Let me give you an example of just how out of control government has become. Former Secretary of the Navy John Lehman reports that during the Second World War, we commissioned 1000 ships a year, and the Navy purchasing department that year, which they called the Bureau of Ships, had 1000 employees. By the time John was Secretary during the Reagan Administration, we commissioned 17 ships a year. And Navy purchasing had grown to 4,000 people. Today, we commission 9 ships a year. And purchasing? It's grown to 24,000 people. A business like that would be out of business.

We must cut the size of the federal workforce. On President Obama's watch, we've added more than 140,000 federal workers. The American people are increasingly working to support the government. It should be the other way around.

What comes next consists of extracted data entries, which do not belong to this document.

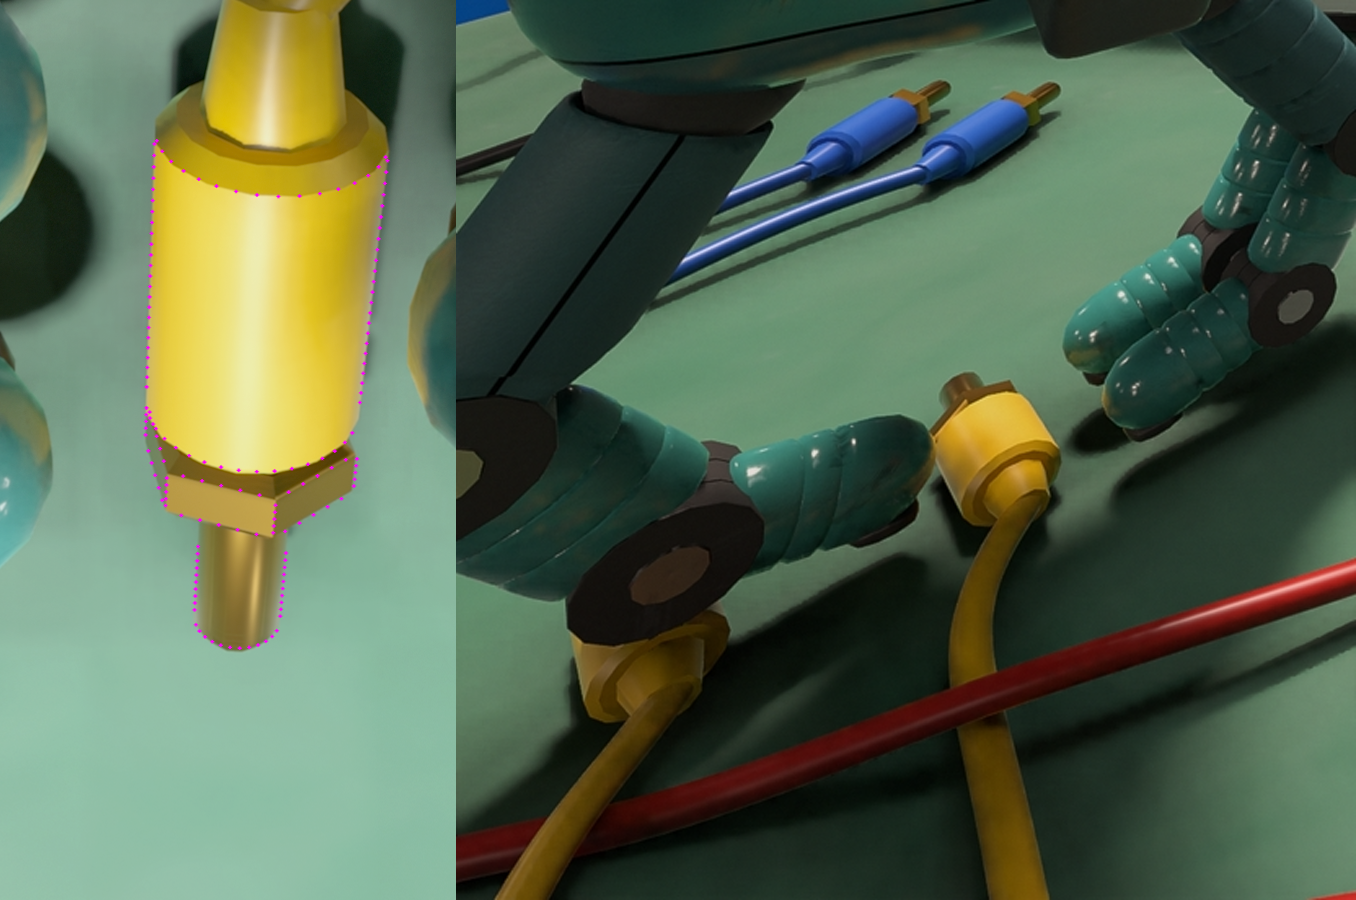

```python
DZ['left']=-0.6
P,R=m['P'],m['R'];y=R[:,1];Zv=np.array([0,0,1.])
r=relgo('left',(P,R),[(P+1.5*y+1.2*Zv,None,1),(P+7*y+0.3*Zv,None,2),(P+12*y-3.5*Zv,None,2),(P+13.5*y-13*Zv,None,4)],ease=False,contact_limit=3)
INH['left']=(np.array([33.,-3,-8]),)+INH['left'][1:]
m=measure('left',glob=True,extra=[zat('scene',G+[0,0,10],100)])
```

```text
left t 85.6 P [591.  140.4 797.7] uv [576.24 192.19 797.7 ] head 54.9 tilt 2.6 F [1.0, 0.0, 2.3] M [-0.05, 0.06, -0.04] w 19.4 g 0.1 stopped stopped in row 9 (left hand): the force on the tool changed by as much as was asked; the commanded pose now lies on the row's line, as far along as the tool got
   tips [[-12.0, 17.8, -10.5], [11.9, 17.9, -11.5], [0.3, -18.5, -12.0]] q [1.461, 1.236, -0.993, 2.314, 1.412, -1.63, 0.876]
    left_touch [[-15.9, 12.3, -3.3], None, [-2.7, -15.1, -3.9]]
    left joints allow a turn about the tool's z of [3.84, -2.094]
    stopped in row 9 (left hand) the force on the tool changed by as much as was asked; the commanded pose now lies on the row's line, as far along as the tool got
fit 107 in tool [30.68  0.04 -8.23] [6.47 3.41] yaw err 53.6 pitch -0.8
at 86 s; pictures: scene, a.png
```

I will reduce the federal payroll by at least 10%, saving $3.5 billion a year. And we can save billions more by cutting extraneous federal contractors.

It's not just the size of the federal workforce, it's also the cost. Since President Obama took office, the number of federal workers making $150,000 or more has doubled.

I will limit the salaries and benefits of workers in the public sector to those for workers in the private sector. Public servants should not get a better deal than the taxpayers they work for. By linking government pay with private sector pay, we will save as much as $47 billion a year.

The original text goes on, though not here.